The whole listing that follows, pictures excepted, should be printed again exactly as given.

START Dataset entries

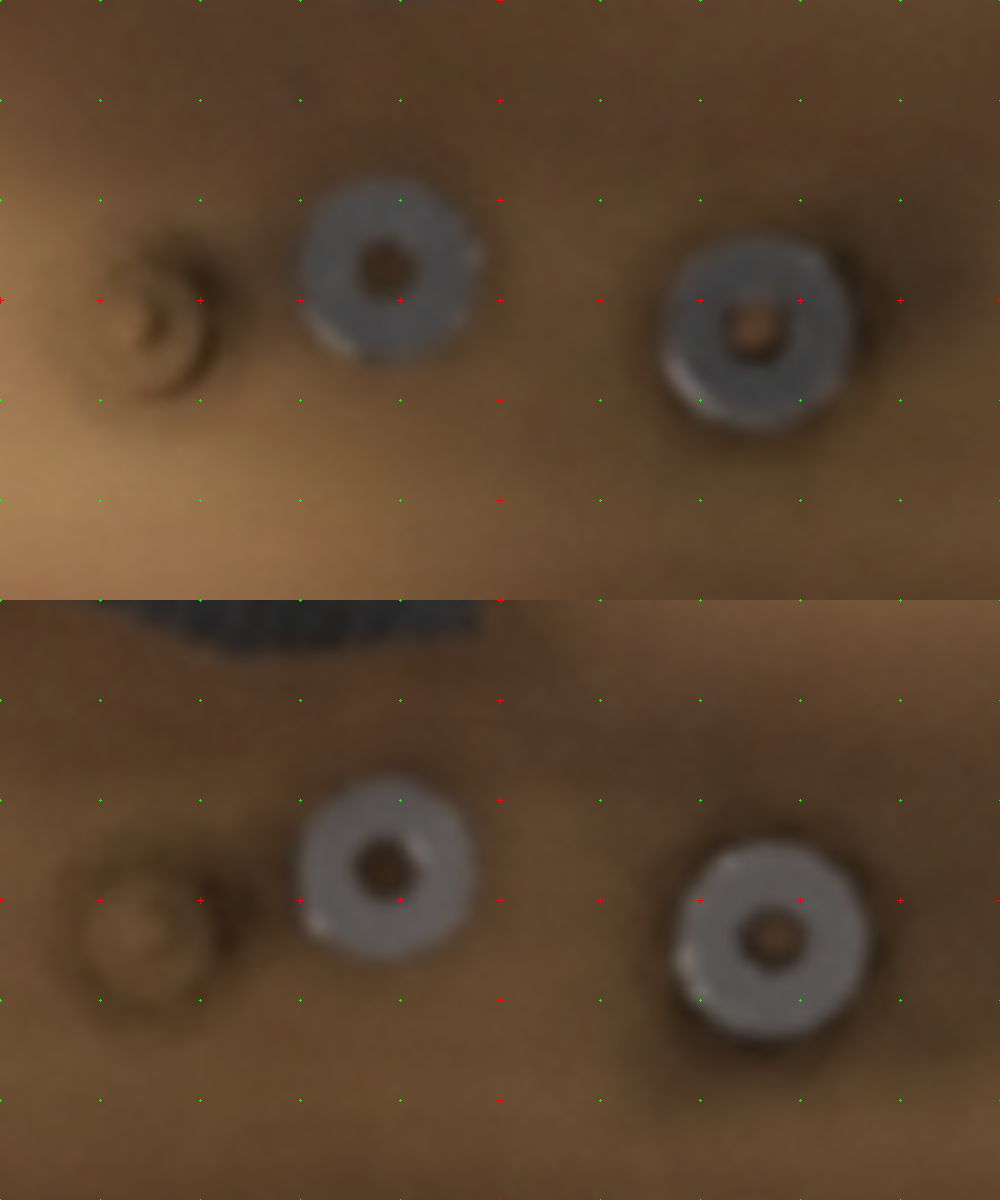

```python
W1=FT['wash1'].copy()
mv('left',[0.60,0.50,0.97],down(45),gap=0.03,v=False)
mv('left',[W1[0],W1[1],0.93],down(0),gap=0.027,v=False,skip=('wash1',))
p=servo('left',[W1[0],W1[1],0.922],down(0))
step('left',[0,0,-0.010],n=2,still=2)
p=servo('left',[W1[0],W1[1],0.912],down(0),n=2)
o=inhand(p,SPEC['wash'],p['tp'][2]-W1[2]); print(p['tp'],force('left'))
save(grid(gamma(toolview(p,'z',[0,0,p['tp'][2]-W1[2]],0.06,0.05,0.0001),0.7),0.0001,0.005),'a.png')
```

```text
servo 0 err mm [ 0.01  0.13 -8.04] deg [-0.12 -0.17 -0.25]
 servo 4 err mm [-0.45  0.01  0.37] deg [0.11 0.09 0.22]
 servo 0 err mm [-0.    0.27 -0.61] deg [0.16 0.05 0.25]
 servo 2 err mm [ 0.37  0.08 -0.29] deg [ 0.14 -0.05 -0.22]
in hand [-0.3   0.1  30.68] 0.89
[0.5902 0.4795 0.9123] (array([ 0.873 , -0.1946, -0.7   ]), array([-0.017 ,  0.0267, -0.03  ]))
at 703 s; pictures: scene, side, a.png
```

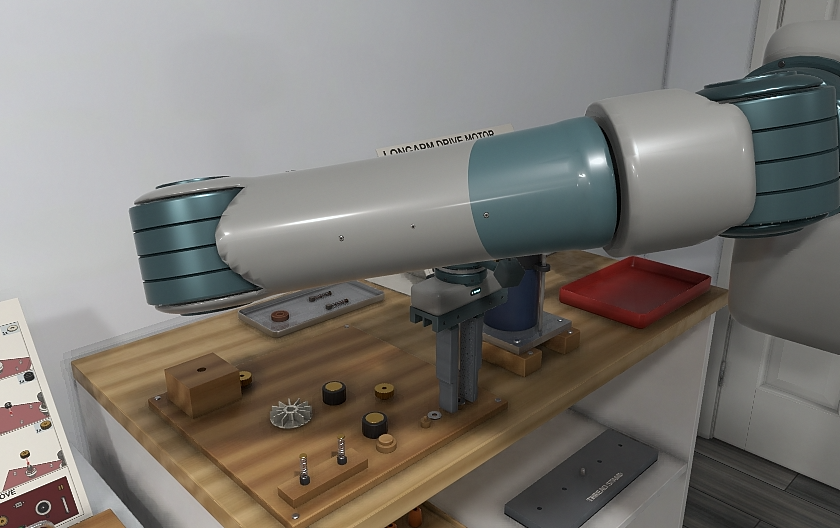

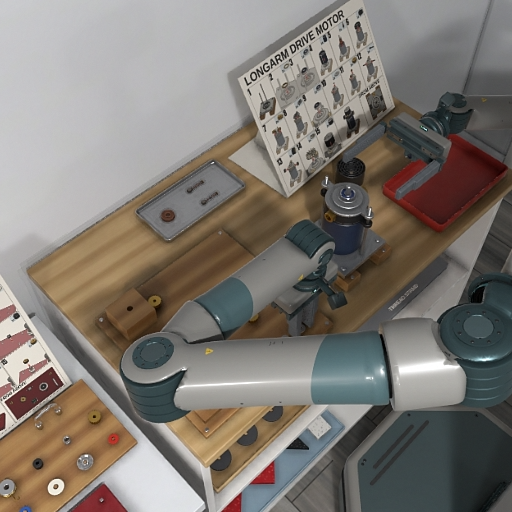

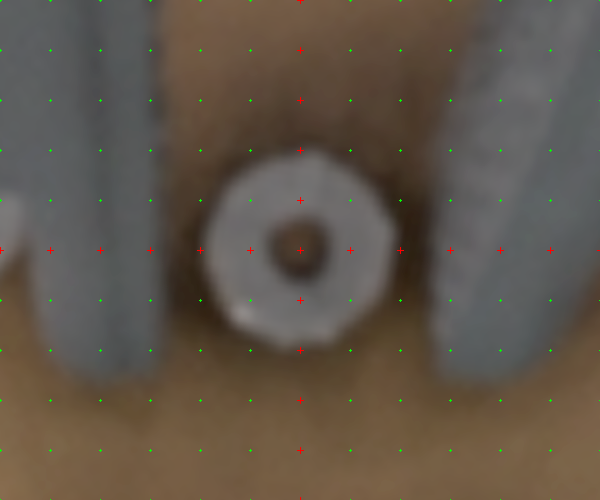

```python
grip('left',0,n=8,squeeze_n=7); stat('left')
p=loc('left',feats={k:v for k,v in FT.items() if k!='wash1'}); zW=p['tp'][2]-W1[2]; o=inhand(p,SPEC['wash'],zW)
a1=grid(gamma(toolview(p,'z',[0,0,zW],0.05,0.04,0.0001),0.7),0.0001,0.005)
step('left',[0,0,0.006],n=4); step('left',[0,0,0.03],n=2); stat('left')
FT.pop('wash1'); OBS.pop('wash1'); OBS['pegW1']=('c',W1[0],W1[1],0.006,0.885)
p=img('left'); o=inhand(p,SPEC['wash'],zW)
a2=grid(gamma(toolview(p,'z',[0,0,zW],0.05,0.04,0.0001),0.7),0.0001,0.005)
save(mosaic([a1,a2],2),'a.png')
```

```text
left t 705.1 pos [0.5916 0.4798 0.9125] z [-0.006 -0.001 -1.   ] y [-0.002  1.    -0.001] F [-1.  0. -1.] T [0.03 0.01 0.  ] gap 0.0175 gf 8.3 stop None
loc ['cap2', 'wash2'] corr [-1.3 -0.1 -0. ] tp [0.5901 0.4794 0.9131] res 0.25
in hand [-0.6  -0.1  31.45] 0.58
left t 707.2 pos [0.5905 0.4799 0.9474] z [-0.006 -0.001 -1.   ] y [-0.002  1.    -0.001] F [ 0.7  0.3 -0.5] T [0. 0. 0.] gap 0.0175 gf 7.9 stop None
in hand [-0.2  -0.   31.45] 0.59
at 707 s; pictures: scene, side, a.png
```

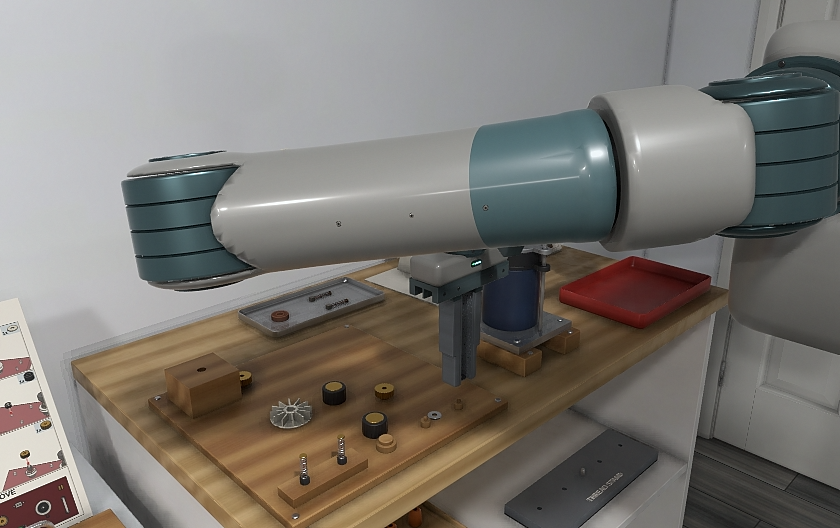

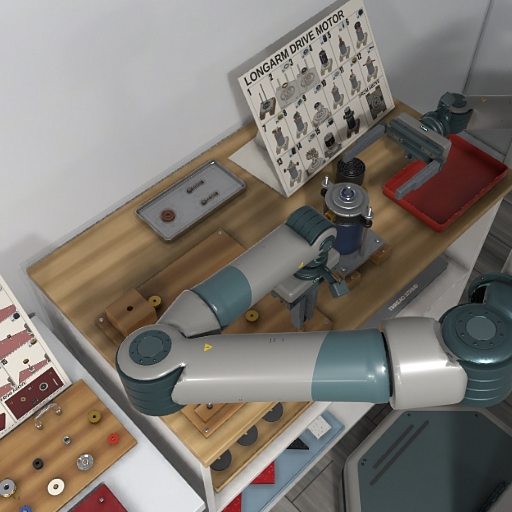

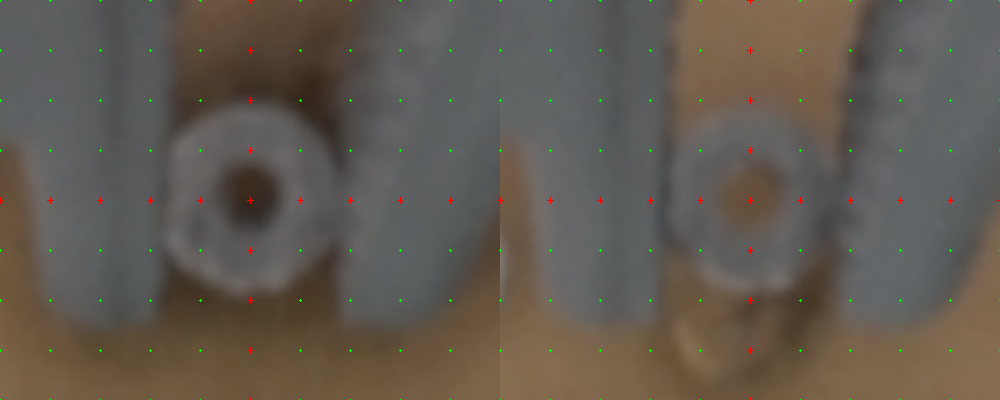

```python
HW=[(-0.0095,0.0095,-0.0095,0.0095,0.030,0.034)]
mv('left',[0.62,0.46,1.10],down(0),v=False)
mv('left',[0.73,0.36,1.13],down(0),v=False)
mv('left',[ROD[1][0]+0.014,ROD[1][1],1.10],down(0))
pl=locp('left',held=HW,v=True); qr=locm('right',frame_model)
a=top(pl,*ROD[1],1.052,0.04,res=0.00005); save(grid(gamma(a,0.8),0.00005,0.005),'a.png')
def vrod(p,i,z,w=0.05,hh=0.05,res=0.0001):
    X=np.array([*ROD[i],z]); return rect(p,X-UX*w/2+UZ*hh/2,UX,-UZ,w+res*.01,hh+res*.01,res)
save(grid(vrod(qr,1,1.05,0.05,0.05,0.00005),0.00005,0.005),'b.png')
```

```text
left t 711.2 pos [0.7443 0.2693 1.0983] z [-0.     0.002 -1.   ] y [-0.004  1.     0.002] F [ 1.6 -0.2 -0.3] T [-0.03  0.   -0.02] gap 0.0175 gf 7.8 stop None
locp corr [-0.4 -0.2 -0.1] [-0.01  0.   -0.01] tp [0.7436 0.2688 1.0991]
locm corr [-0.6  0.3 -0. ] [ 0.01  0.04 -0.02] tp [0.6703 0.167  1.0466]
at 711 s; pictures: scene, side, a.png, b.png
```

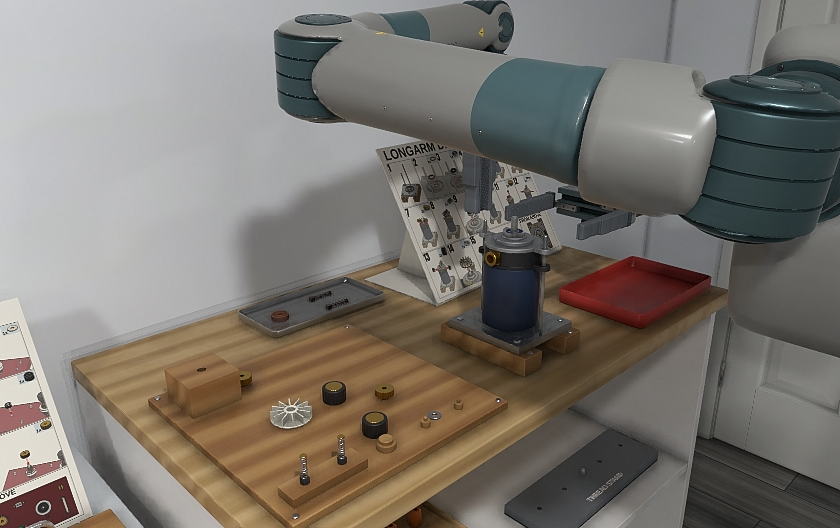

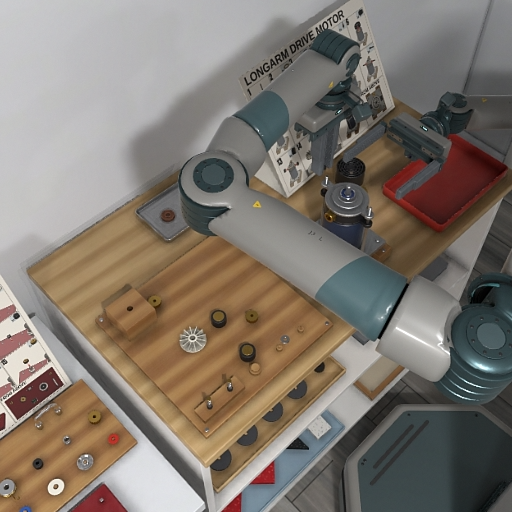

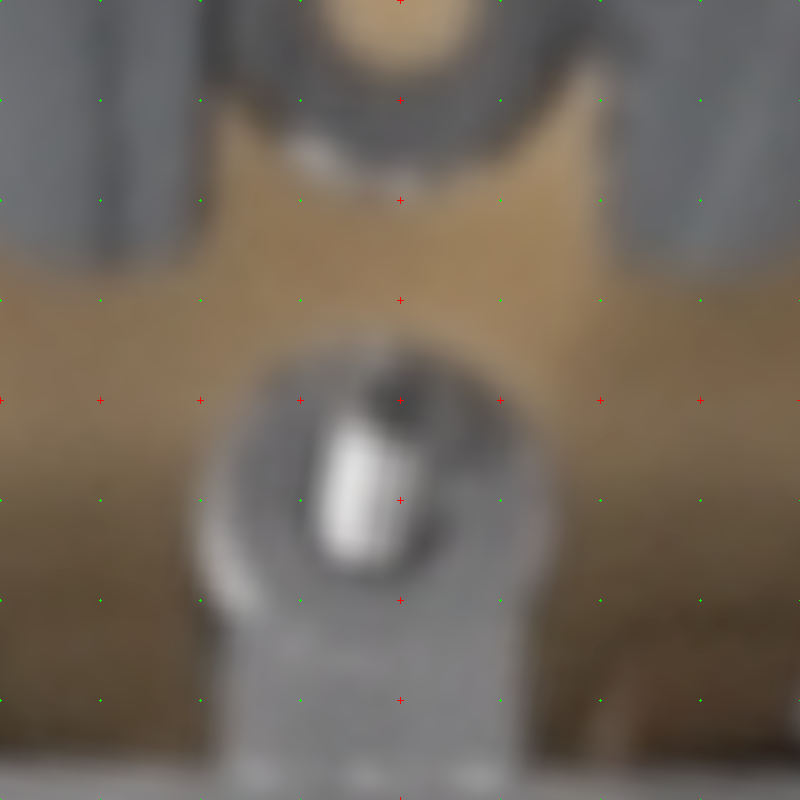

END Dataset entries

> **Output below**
```python
W1=FT['wash1'].copy()
mv('left',[0.60,0.50,0.97],down(45),gap=0.03,v=False)
mv('left',[W1[0],W1[1],0.93],down(0),gap=0.027,v=False,skip=('wash1',))
p=servo('left',[W1[0],W1[1],0.922],down(0))
step('left',[0,0,-0.010],n=2,still=2)
p=servo('left',[W1[0],W1[1],0.912],down(0),n=2)
o=inhand(p,SPEC['wash'],p['tp'][2]-W1[2]); print(p['tp'],force('left'))
save(grid(gamma(toolview(p,'z',[0,0,p['tp'][2]-W1[2]],0.06,0.05,0.0001),0.7),0.0001,0.005),'a.png')
```

```text
servo 0 err mm [ 0.01  0.13 -8.04] deg [-0.12 -0.17 -0.25]
 servo 4 err mm [-0.45  0.01  0.37] deg [0.11 0.09 0.22]
 servo 0 err mm [-0.    0.27 -0.61] deg [0.16 0.05 0.25]
 servo 2 err mm [ 0.37  0.08 -0.29] deg [ 0.14 -0.05 -0.22]
in hand [-0.3   0.1  30.68] 0.89
[0.5902 0.4795 0.9123] (array([ 0.873 , -0.1946, -0.7   ]), array([-0.017 ,  0.0267, -0.03  ]))
at 703 s; pictures: scene, side, a.png
```




```python
grip('left',0,n=8,squeeze_n=7); stat('left')
p=loc('left',feats={k:v for k,v in FT.items() if k!='wash1'}); zW=p['tp'][2]-W1[2]; o=inhand(p,SPEC['wash'],zW)
a1=grid(gamma(toolview(p,'z',[0,0,zW],0.05,0.04,0.0001),0.7),0.0001,0.005)
step('left',[0,0,0.006],n=4); step('left',[0,0,0.03],n=2); stat('left')
FT.pop('wash1'); OBS.pop('wash1'); OBS['pegW1']=('c',W1[0],W1[1],0.006,0.885)
p=img('left'); o=inhand(p,SPEC['wash'],zW)
a2=grid(gamma(toolview(p,'z',[0,0,zW],0.05,0.04,0.0001),0.7),0.0001,0.005)
save(mosaic([a1,a2],2),'a.png')
```

```text
left t 705.1 pos [0.5916 0.4798 0.9125] z [-0.006 -0.001 -1.   ] y [-0.002  1.    -0.001] F [-1.  0. -1.] T [0.03 0.01 0.  ] gap 0.0175 gf 8.3 stop None
loc ['cap2', 'wash2'] corr [-1.3 -0.1 -0. ] tp [0.5901 0.4794 0.9131] res 0.25
in hand [-0.6  -0.1  31.45] 0.58
left t 707.2 pos [0.5905 0.4799 0.9474] z [-0.006 -0.001 -1.   ] y [-0.002  1.    -0.001] F [ 0.7  0.3 -0.5] T [0. 0. 0.] gap 0.0175 gf 7.9 stop None
in hand [-0.2  -0.   31.45] 0.59
at 707 s; pictures: scene, side, a.png
```




```python
HW=[(-0.0095,0.0095,-0.0095,0.0095,0.030,0.034)]
mv('left',[0.62,0.46,1.10],down(0),v=False)
mv('left',[0.73,0.36,1.13],down(0),v=False)
mv('left',[ROD[1][0]+0.014,ROD[1][1],1.10],down(0))
pl=locp('left',held=HW,v=True); qr=locm('right',frame_model)
a=top(pl,*ROD[1],1.052,0.04,res=0.00005); save(grid(gamma(a,0.8),0.00005,0.005),'a.png')
def vrod(p,i,z,w=0.05,hh=0.05,res=0.0001):
    X=np.array([*ROD[i],z]); return rect(p,X-UX*w/2+UZ*hh/2,UX,-UZ,w+res*.01,hh+res*.01,res)
save(grid(vrod(qr,1,1.05,0.05,0.05,0.00005),0.00005,0.005),'b.png')
```

```text
left t 711.2 pos [0.7443 0.2693 1.0983] z [-0.     0.002 -1.   ] y [-0.004  1.     0.002] F [ 1.6 -0.2 -0.3] T [-0.03  0.   -0.02] gap 0.0175 gf 7.8 stop None
locp corr [-0.4 -0.2 -0.1] [-0.01  0.   -0.01] tp [0.7436 0.2688 1.0991]
locm corr [-0.6  0.3 -0. ] [ 0.01  0.04 -0.02] tp [0.6703 0.167  1.0466]
at 711 s; pictures: scene, side, a.png, b.png
```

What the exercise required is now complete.